To the extent that Barbara Technologies is nevertheless relevant, that case does not alter the Court's analysis of Morakabian's claim. The Court understands that Barbara Technologies recognizes the possibility that there could exist a theoretical distinction between an accepted, undisputed appraisal amount and the amount of the “claim under the insurance policy” as that phrase exists in the TPPCA interest provision. However, on the record before the Court, there is simply no evidence to enable a factfinder to conclude that Morakabian's damages, i.e., the amount of his “claim,” is anything other than the appraisal amount.
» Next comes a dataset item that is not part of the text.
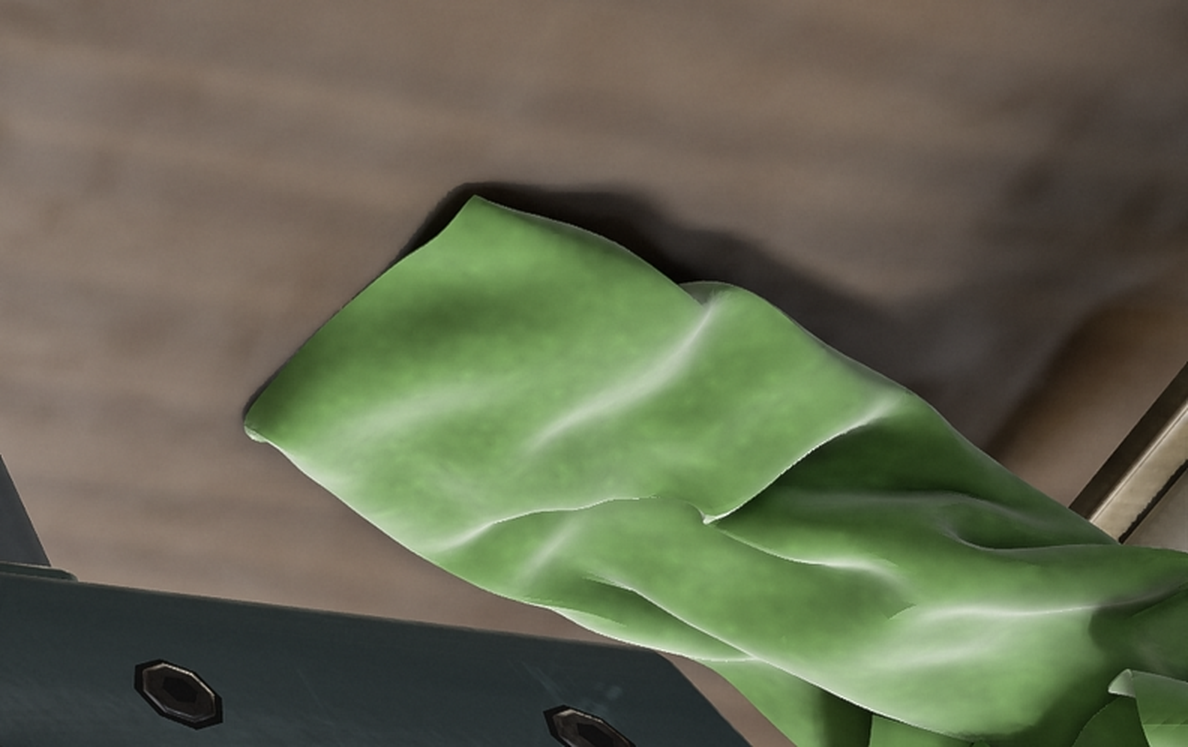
Because this amount is uncontested, summary judgment is appropriate for the insurer as to TPPCA statutory damages.
Morakabian also cites the Texas Supreme Court's decision in JCB for the proposition that the Report improperly interpreted the plain meaning of Section 542A.007. He argues that, because Section 542A.007 lacks the word “unpaid,” under JCB the Court should assume that the “claim under the insurance policy” language invariably refers to insurance claims paid or unpaid. Not so. Rather, the court in JCB held that because the Sales Representative Act included the word “unpaid,” based on its plain text, it necessarily did not apply to commissions that had already been paid. JCB, 597 S.W.3d at 488. But here, Section 542A.007 includes neither the term “paid” or “unpaid” regarding the “claim under the insurance policy.” Thus, JCB does not change the Court's analysis.
iii. Policy objection
Finally, Morakabian contends that, under the Report's interpretation of Section 542A.007, “an insurer who pays the award without also paying interest could use Section 542A.007 to avoid paying attorneys' fees under the TPPCA because interest awarded in a judgment would not fall under the umbrella of Section 542A.007(a)(3)(A).” (Dkt. #68 at 10) (emphasis in original). In Morakabian's view, this “cannot possibly be the result that the Legislature intended.” (Dkt. #68 at 10) (emphasis in original).
Morakabian's policy pitch urges the Court to ignore the plain text of Section 542A.007 in favor of a construction that, while departing from the text, would embrace Morakabian's vision of the Texas Legislature's actual intent. Of course, doing so would involve this Court taking up the “legislative pen” to effectively rewrite Texas statutory law. The Court rejects Morakabian's invitation. Consistent with the guidance of the Texas Supreme Court, this Court must interpret and enforce the unambiguous provisions of Section 542A.007 as written. In re Allen, 366 S.W.3d at 708 (“[T]he Court must adopt the interpretation of the statute that is most faithful to its text.” (quoting Harbison v. Bell, 556 U.S. 180, 199, 129 S.Ct. 1481, 173 L.Ed.2d 347 (2009) (Thomas, J., concurring))).
C. Morakabian's Third, Fourth, Fifth, and Sixth Objections
Morakabian's third, fourth, fifth, and sixth objections all relate back to his first two objections. Specifically, Morakabian objects to the Report's conclusion that (1) Morakabian is not entitled to statutory interest under the TPPCA due to Allstate's $4,699.00 payment, (2) Morakabian is entitled to $0 judgment resulting in no attorney's fees due to Allstate's payment of the full appraisal award, and (3) Allstate's summary-judgment motion should be granted. For the reasons stated above, these objections are overruled.
IV. Conclusion
Based on the foregoing reasons, the Court concludes that Plaintiff's Objections to the Report and Recommendation of United States Magistrate Judge, (Dkt. #68), are OVERRULED. It is therefore ORDERED that Allstate's Motion for Summary Judgment, (Dkt. #32), is GRANTED.
The Court will enter a final judgment by separate order.